Face à ce monde en devenir, quel est votre message aux étudiant·e·s qui nous lisent?
Christine Bichsel: Restez positifs·ves. Une attitude négative engendre des expériences négatives qui font boule de neige. Bien sûr, vous avez entièrement le droit d’être négatifs·ves dans certaines situations. Mais n’oubliez pas que le nombre de possibilités d’en sortir est beaucoup plus grand que ce que vous pensez. Pour cela, il faut faire des choix et ceux-ci vous appartiennent. Je suis convaincue qu’une attitude positive vous mènera bien plus loin.
Oliver Krüger: Tirez les leçons de l’histoire et regardez au-delà de l’horizon très limité de la Suisse, nous avons déjà surmonté des crises bien plus graves. Ne vous lassez pas de lutter pour le changement, même si l’on entend si souvent dans ce pays S’isch immer so gsi (il en a toujours été ainsi).
Arnaud Chiolero: Vous pouvez apporter des améliorations dans de nombreux domaines. Vous n’êtes pas content·e·s de la situation climatique?

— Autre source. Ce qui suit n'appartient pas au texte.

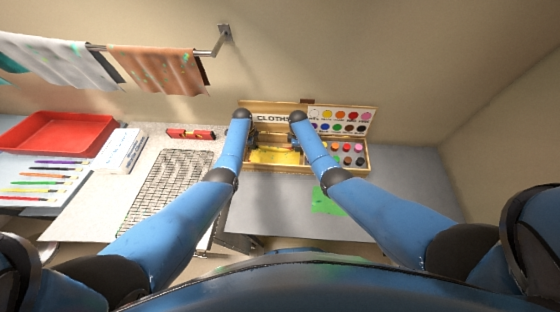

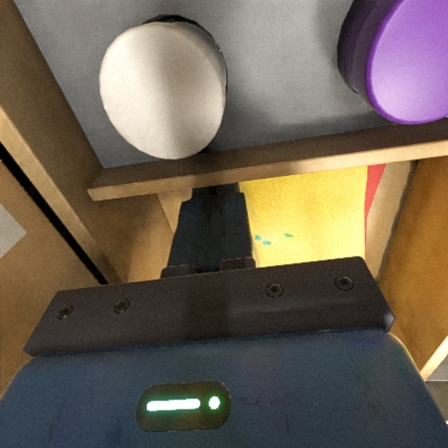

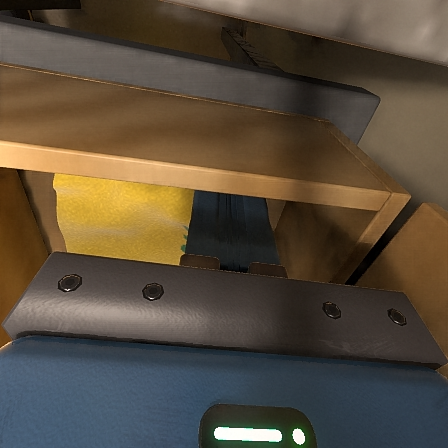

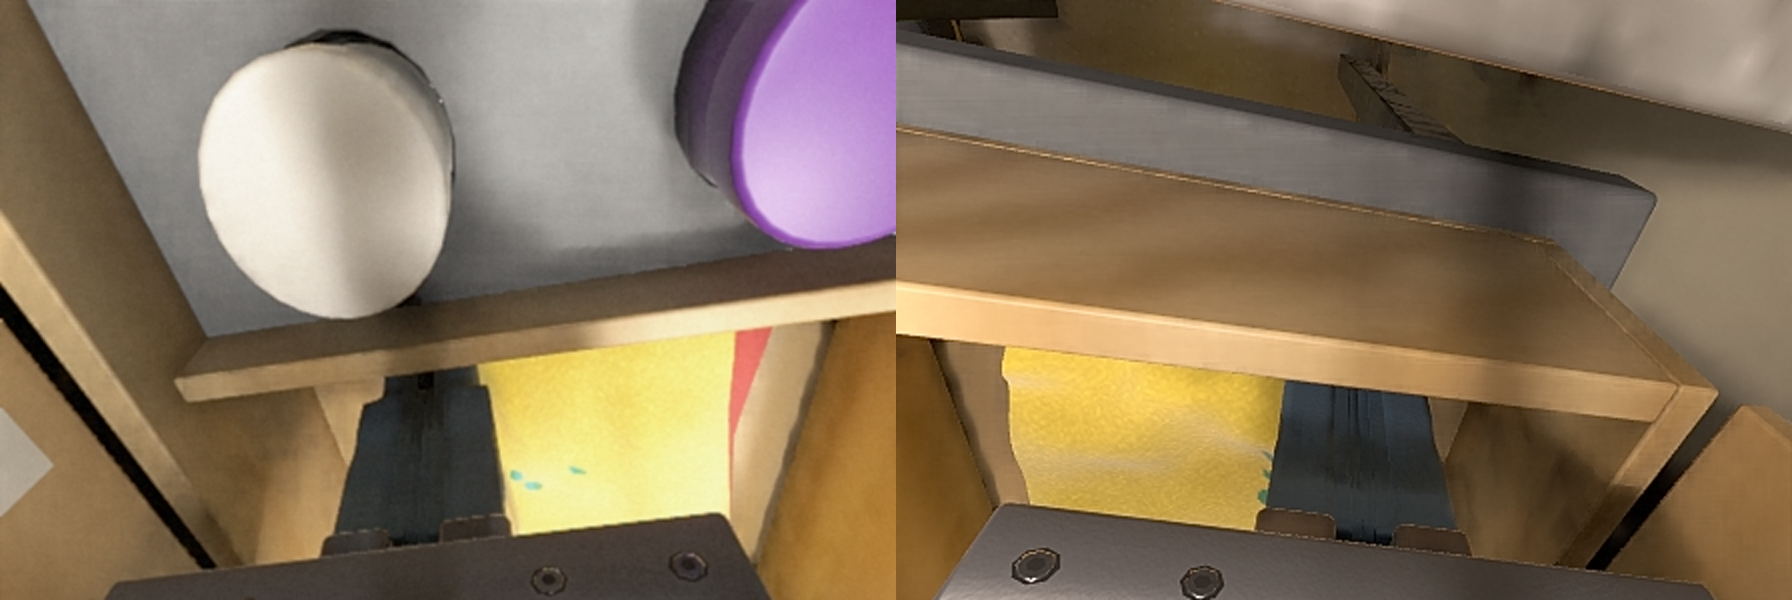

Vous pouvez y travailler pour améliorer les choses. Le champ des possibles est énorme. Je reviens à ma première réponse: le monde semble aller mal, mais il va mieux qu’avant et il peut aller mieux encore. Pour y arriver, il faut entreprendre et nous avons la chance de vivre dans un pays qui offre cette liberté. Alors l’avenir, allons-y!
Notre experte Christine Bichsel est professeure en géographie humaine. Ses recherches actuelles portent sur l’histoire de la glaciologie en Asie centrale, la géographie et la science-fiction en Chine.
christine.bichsel@unifr.ch
Notre expert Arnaud Chiolero est professeur de santé publique et épidémiologiste. Il dirige le Laboratoire de santé des populations (#PopHealthLab) de l’Université de Fribourg.
arnaud.chiolero@unifr.ch
Notre expert Oliver Krüger est professeur en science des religions au sein du Département des sciences sociales. Ses domaines de recherche sont les médias et la religion, les religions en Suisse et le post- et transhumanisme.